Based on these experiences in HIT IIpositive adults, we dared to extend the lepirudin management also to children positive for antiheparin-PF4-antibody.
In our practice, we see contraindications to lepirudin for anticoagulation on ECC in patients with renal dysfunctions and coagulation disorders. Because of the renal excretion of lepirudin, in patients with renal dysfunctions, hemofiltration/hemodialysis has to be used to remove lepirudin from the blood, which has been shown to be possible experimentally [19] as well as clinically [6]. Koster and coworkers showed the use of plasmapheresis filters to be more effective to eliminate from the patient's blood than hemofilters [20]. In our pediatric patients, lepirudin could be removed by ultrafiltration on ECC or modified ultrafiltration after ECC.

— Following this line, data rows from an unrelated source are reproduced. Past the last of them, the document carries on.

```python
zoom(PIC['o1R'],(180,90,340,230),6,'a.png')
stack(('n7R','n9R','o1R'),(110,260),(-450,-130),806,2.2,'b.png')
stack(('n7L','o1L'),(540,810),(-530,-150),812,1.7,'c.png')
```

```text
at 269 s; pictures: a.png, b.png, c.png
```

An alternative to lepirudin in patients with renal insufficiency could be bivalirudin, another r-hirudin currently under investigation, because of its mostly enzymatic metabolization. Bivalirudin has been shown to be effective in cardiac surgery with [21] and without [22] extracorporeal circulation. Danaparoid for the management of pediatric HIT II patients has also been described [23], but in adults, intraoperative clotting and postoperative bleeding occurred in many patients [1].

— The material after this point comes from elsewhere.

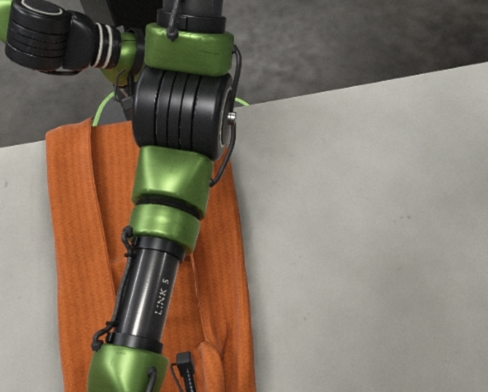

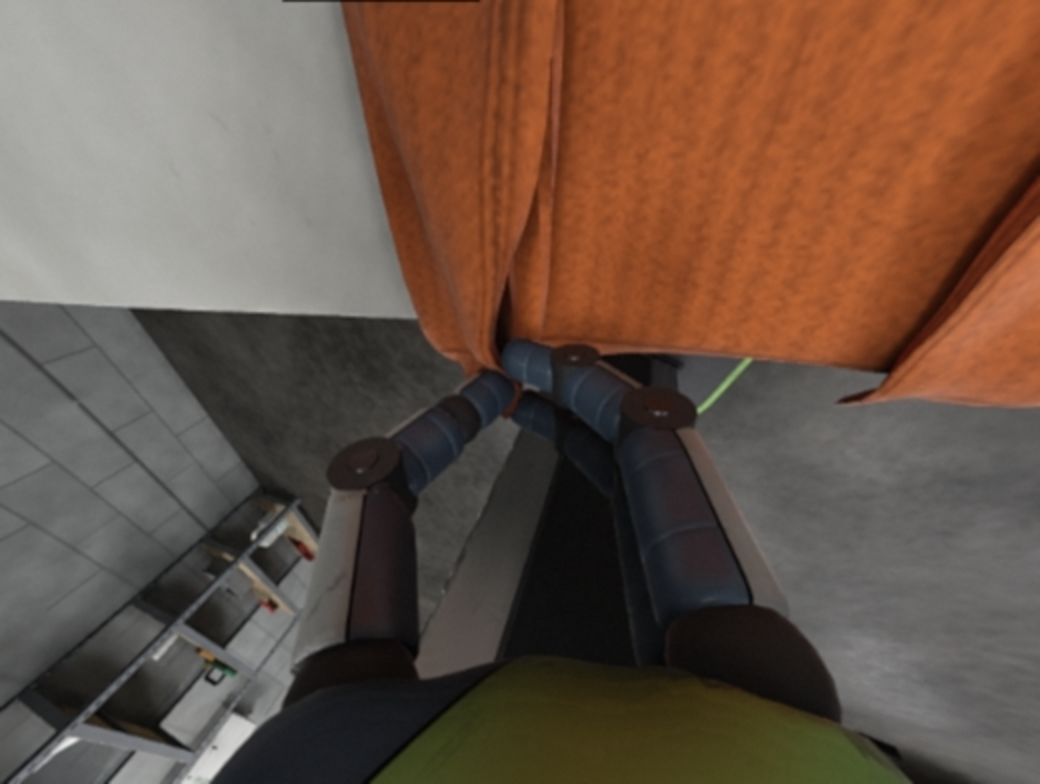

Our results can neither show a superiority of lepirudin over heparin as anticoagulation drug nor that there would have been any outcome difference if heparin had been used. However, the determination of a positive antiheparin-PF4 antibody value after heparin administration during cardiac catheterization shortly before repeat cardiac surgery justifies the suspicion of HIT II even without clinical signs and therefore the use of an alternative to heparin. Moreover, the high antiheparin PF4 titers seen in our patients are associated with an increased thrombin generation [14] placing these patients at a higher level of coagulation activation.
In conclusion, the incidence of antiheparin-PF4-antibodies in children undergoing repeated cardiac surgery is low (1.4%); clinical signs for HIT II could not be found in our patients throughout the screening period. In pediatric cardiac surgery patients who are antiheparin-PF4-antibody positive, the total avoidance of heparin is possible and accounts for an uneventful perioperative course.